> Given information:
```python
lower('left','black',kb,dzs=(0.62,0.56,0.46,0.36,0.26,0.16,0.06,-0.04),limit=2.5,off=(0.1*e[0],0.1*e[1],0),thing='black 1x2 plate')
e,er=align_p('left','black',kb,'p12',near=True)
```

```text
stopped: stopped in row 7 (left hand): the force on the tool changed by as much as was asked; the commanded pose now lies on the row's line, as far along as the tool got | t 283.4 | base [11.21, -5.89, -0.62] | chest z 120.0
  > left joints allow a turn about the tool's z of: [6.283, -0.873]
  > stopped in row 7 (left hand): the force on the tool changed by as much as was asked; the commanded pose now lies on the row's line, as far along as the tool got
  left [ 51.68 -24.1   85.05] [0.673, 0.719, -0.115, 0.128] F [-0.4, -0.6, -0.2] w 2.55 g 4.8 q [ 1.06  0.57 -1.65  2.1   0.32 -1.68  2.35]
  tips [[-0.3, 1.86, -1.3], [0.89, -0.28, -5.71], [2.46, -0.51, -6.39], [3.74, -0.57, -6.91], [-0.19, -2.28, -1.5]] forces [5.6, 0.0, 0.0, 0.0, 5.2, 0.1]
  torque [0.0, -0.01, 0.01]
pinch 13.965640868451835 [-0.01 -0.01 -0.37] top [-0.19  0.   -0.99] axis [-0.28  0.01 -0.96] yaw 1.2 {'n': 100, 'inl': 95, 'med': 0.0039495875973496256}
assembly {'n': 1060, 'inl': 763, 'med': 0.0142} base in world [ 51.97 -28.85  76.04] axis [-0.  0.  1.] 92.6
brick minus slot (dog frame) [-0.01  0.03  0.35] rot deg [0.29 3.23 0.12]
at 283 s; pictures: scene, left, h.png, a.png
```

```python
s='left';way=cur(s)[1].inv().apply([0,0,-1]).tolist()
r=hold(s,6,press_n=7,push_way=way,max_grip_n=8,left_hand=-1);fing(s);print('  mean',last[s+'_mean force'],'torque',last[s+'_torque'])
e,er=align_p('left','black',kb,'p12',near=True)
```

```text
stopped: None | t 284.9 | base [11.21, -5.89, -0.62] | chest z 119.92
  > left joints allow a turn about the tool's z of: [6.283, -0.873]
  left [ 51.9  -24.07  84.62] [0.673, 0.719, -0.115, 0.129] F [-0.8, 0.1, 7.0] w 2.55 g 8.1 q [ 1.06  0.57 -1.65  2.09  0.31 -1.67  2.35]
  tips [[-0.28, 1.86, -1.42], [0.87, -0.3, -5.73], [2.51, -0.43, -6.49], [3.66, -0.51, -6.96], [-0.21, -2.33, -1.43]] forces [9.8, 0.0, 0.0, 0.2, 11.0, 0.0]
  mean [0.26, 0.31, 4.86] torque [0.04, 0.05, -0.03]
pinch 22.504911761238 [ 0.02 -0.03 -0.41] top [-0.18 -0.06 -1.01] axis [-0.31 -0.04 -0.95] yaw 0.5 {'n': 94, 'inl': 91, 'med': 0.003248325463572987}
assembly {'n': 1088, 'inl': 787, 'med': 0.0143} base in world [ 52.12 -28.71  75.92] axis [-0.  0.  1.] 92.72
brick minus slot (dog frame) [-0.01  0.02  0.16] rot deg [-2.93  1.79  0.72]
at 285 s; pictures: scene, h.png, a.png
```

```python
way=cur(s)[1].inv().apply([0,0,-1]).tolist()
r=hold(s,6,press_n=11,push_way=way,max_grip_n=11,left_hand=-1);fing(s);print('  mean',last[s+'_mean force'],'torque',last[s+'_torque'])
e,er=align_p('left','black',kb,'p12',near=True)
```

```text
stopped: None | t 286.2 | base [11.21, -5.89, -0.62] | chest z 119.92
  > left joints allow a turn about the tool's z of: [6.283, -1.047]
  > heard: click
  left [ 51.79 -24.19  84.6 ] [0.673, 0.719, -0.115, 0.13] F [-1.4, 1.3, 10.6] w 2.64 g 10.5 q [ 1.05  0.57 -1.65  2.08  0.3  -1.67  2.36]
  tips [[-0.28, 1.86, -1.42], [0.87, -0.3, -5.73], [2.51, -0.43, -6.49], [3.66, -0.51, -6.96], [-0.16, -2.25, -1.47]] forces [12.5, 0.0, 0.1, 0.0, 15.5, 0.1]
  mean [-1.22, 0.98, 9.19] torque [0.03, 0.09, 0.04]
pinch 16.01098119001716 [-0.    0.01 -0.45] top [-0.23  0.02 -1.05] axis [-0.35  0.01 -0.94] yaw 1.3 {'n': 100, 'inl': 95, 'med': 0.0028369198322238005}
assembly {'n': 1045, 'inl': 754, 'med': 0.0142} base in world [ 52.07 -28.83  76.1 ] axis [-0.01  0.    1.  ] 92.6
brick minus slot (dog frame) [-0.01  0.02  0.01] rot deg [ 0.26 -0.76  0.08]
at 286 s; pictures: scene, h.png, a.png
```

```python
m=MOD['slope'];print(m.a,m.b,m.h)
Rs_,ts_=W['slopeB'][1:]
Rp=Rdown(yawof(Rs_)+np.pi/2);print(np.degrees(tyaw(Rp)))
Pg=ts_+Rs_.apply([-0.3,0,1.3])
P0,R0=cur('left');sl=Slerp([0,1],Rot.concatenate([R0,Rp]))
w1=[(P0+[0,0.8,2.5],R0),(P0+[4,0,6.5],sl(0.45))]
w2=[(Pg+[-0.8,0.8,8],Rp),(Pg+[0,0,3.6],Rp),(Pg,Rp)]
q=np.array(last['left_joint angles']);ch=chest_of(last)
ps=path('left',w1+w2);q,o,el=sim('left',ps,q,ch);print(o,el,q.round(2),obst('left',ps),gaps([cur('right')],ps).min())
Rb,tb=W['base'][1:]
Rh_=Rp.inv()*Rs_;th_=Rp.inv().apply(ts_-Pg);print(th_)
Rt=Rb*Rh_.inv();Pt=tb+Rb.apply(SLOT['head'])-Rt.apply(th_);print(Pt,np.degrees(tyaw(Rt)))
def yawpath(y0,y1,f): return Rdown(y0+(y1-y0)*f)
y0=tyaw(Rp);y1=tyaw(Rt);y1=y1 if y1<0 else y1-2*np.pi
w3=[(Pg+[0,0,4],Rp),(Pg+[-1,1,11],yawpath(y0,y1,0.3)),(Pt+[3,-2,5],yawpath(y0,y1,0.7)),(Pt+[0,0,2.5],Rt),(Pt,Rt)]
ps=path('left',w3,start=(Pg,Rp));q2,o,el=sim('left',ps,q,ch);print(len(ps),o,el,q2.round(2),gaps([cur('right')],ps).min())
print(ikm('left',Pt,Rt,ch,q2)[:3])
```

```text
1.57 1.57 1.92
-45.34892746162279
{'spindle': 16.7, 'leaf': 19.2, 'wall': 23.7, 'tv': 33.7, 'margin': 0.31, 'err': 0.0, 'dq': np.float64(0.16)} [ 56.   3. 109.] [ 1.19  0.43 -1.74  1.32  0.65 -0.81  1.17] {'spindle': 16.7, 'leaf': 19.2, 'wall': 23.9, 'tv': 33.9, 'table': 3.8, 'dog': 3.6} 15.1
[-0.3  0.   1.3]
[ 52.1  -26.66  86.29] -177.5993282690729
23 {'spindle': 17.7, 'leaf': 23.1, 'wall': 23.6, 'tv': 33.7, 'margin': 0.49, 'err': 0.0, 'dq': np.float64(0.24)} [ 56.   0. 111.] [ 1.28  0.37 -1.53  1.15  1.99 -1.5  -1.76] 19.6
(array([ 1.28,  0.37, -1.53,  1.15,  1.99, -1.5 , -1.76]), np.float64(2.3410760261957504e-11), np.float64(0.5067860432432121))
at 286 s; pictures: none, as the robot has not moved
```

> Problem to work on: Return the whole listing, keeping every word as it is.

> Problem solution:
```python
lower('left','black',kb,dzs=(0.62,0.56,0.46,0.36,0.26,0.16,0.06,-0.04),limit=2.5,off=(0.1*e[0],0.1*e[1],0),thing='black 1x2 plate')
e,er=align_p('left','black',kb,'p12',near=True)
```

```text
stopped: stopped in row 7 (left hand): the force on the tool changed by as much as was asked; the commanded pose now lies on the row's line, as far along as the tool got | t 283.4 | base [11.21, -5.89, -0.62] | chest z 120.0
  > left joints allow a turn about the tool's z of: [6.283, -0.873]
  > stopped in row 7 (left hand): the force on the tool changed by as much as was asked; the commanded pose now lies on the row's line, as far along as the tool got
  left [ 51.68 -24.1   85.05] [0.673, 0.719, -0.115, 0.128] F [-0.4, -0.6, -0.2] w 2.55 g 4.8 q [ 1.06  0.57 -1.65  2.1   0.32 -1.68  2.35]
  tips [[-0.3, 1.86, -1.3], [0.89, -0.28, -5.71], [2.46, -0.51, -6.39], [3.74, -0.57, -6.91], [-0.19, -2.28, -1.5]] forces [5.6, 0.0, 0.0, 0.0, 5.2, 0.1]
  torque [0.0, -0.01, 0.01]
pinch 13.965640868451835 [-0.01 -0.01 -0.37] top [-0.19  0.   -0.99] axis [-0.28  0.01 -0.96] yaw 1.2 {'n': 100, 'inl': 95, 'med': 0.0039495875973496256}
assembly {'n': 1060, 'inl': 763, 'med': 0.0142} base in world [ 51.97 -28.85  76.04] axis [-0.  0.  1.] 92.6
brick minus slot (dog frame) [-0.01  0.03  0.35] rot deg [0.29 3.23 0.12]
at 283 s; pictures: scene, left, h.png, a.png
```

```python
s='left';way=cur(s)[1].inv().apply([0,0,-1]).tolist()
r=hold(s,6,press_n=7,push_way=way,max_grip_n=8,left_hand=-1);fing(s);print('  mean',last[s+'_mean force'],'torque',last[s+'_torque'])
e,er=align_p('left','black',kb,'p12',near=True)
```

```text
stopped: None | t 284.9 | base [11.21, -5.89, -0.62] | chest z 119.92
  > left joints allow a turn about the tool's z of: [6.283, -0.873]
  left [ 51.9  -24.07  84.62] [0.673, 0.719, -0.115, 0.129] F [-0.8, 0.1, 7.0] w 2.55 g 8.1 q [ 1.06  0.57 -1.65  2.09  0.31 -1.67  2.35]
  tips [[-0.28, 1.86, -1.42], [0.87, -0.3, -5.73], [2.51, -0.43, -6.49], [3.66, -0.51, -6.96], [-0.21, -2.33, -1.43]] forces [9.8, 0.0, 0.0, 0.2, 11.0, 0.0]
  mean [0.26, 0.31, 4.86] torque [0.04, 0.05, -0.03]
pinch 22.504911761238 [ 0.02 -0.03 -0.41] top [-0.18 -0.06 -1.01] axis [-0.31 -0.04 -0.95] yaw 0.5 {'n': 94, 'inl': 91, 'med': 0.003248325463572987}
assembly {'n': 1088, 'inl': 787, 'med': 0.0143} base in world [ 52.12 -28.71  75.92] axis [-0.  0.  1.] 92.72
brick minus slot (dog frame) [-0.01  0.02  0.16] rot deg [-2.93  1.79  0.72]
at 285 s; pictures: scene, h.png, a.png
```

```python
way=cur(s)[1].inv().apply([0,0,-1]).tolist()
r=hold(s,6,press_n=11,push_way=way,max_grip_n=11,left_hand=-1);fing(s);print('  mean',last[s+'_mean force'],'torque',last[s+'_torque'])
e,er=align_p('left','black',kb,'p12',near=True)
```

```text
stopped: None | t 286.2 | base [11.21, -5.89, -0.62] | chest z 119.92
  > left joints allow a turn about the tool's z of: [6.283, -1.047]
  > heard: click
  left [ 51.79 -24.19  84.6 ] [0.673, 0.719, -0.115, 0.13] F [-1.4, 1.3, 10.6] w 2.64 g 10.5 q [ 1.05  0.57 -1.65  2.08  0.3  -1.67  2.36]
  tips [[-0.28, 1.86, -1.42], [0.87, -0.3, -5.73], [2.51, -0.43, -6.49], [3.66, -0.51, -6.96], [-0.16, -2.25, -1.47]] forces [12.5, 0.0, 0.1, 0.0, 15.5, 0.1]
  mean [-1.22, 0.98, 9.19] torque [0.03, 0.09, 0.04]
pinch 16.01098119001716 [-0.    0.01 -0.45] top [-0.23  0.02 -1.05] axis [-0.35  0.01 -0.94] yaw 1.3 {'n': 100, 'inl': 95, 'med': 0.0028369198322238005}
assembly {'n': 1045, 'inl': 754, 'med': 0.0142} base in world [ 52.07 -28.83  76.1 ] axis [-0.01  0.    1.  ] 92.6
brick minus slot (dog frame) [-0.01  0.02  0.01] rot deg [ 0.26 -0.76  0.08]
at 286 s; pictures: scene, h.png, a.png
```

```python
m=MOD['slope'];print(m.a,m.b,m.h)
Rs_,ts_=W['slopeB'][1:]
Rp=Rdown(yawof(Rs_)+np.pi/2);print(np.degrees(tyaw(Rp)))
Pg=ts_+Rs_.apply([-0.3,0,1.3])
P0,R0=cur('left');sl=Slerp([0,1],Rot.concatenate([R0,Rp]))
w1=[(P0+[0,0.8,2.5],R0),(P0+[4,0,6.5],sl(0.45))]
w2=[(Pg+[-0.8,0.8,8],Rp),(Pg+[0,0,3.6],Rp),(Pg,Rp)]
q=np.array(last['left_joint angles']);ch=chest_of(last)
ps=path('left',w1+w2);q,o,el=sim('left',ps,q,ch);print(o,el,q.round(2),obst('left',ps),gaps([cur('right')],ps).min())
Rb,tb=W['base'][1:]
Rh_=Rp.inv()*Rs_;th_=Rp.inv().apply(ts_-Pg);print(th_)
Rt=Rb*Rh_.inv();Pt=tb+Rb.apply(SLOT['head'])-Rt.apply(th_);print(Pt,np.degrees(tyaw(Rt)))
def yawpath(y0,y1,f): return Rdown(y0+(y1-y0)*f)
y0=tyaw(Rp);y1=tyaw(Rt);y1=y1 if y1<0 else y1-2*np.pi
w3=[(Pg+[0,0,4],Rp),(Pg+[-1,1,11],yawpath(y0,y1,0.3)),(Pt+[3,-2,5],yawpath(y0,y1,0.7)),(Pt+[0,0,2.5],Rt),(Pt,Rt)]
ps=path('left',w3,start=(Pg,Rp));q2,o,el=sim('left',ps,q,ch);print(len(ps),o,el,q2.round(2),gaps([cur('right')],ps).min())
print(ikm('left',Pt,Rt,ch,q2)[:3])
```

```text
1.57 1.57 1.92
-45.34892746162279
{'spindle': 16.7, 'leaf': 19.2, 'wall': 23.7, 'tv': 33.7, 'margin': 0.31, 'err': 0.0, 'dq': np.float64(0.16)} [ 56.   3. 109.] [ 1.19  0.43 -1.74  1.32  0.65 -0.81  1.17] {'spindle': 16.7, 'leaf': 19.2, 'wall': 23.9, 'tv': 33.9, 'table': 3.8, 'dog': 3.6} 15.1
[-0.3  0.   1.3]
[ 52.1  -26.66  86.29] -177.5993282690729
23 {'spindle': 17.7, 'leaf': 23.1, 'wall': 23.6, 'tv': 33.7, 'margin': 0.49, 'err': 0.0, 'dq': np.float64(0.24)} [ 56.   0. 111.] [ 1.28  0.37 -1.53  1.15  1.99 -1.5  -1.76] 19.6
(array([ 1.28,  0.37, -1.53,  1.15,  1.99, -1.5 , -1.76]), np.float64(2.3410760261957504e-11), np.float64(0.5067860432432121))
at 286 s; pictures: none, as the robot has not moved
```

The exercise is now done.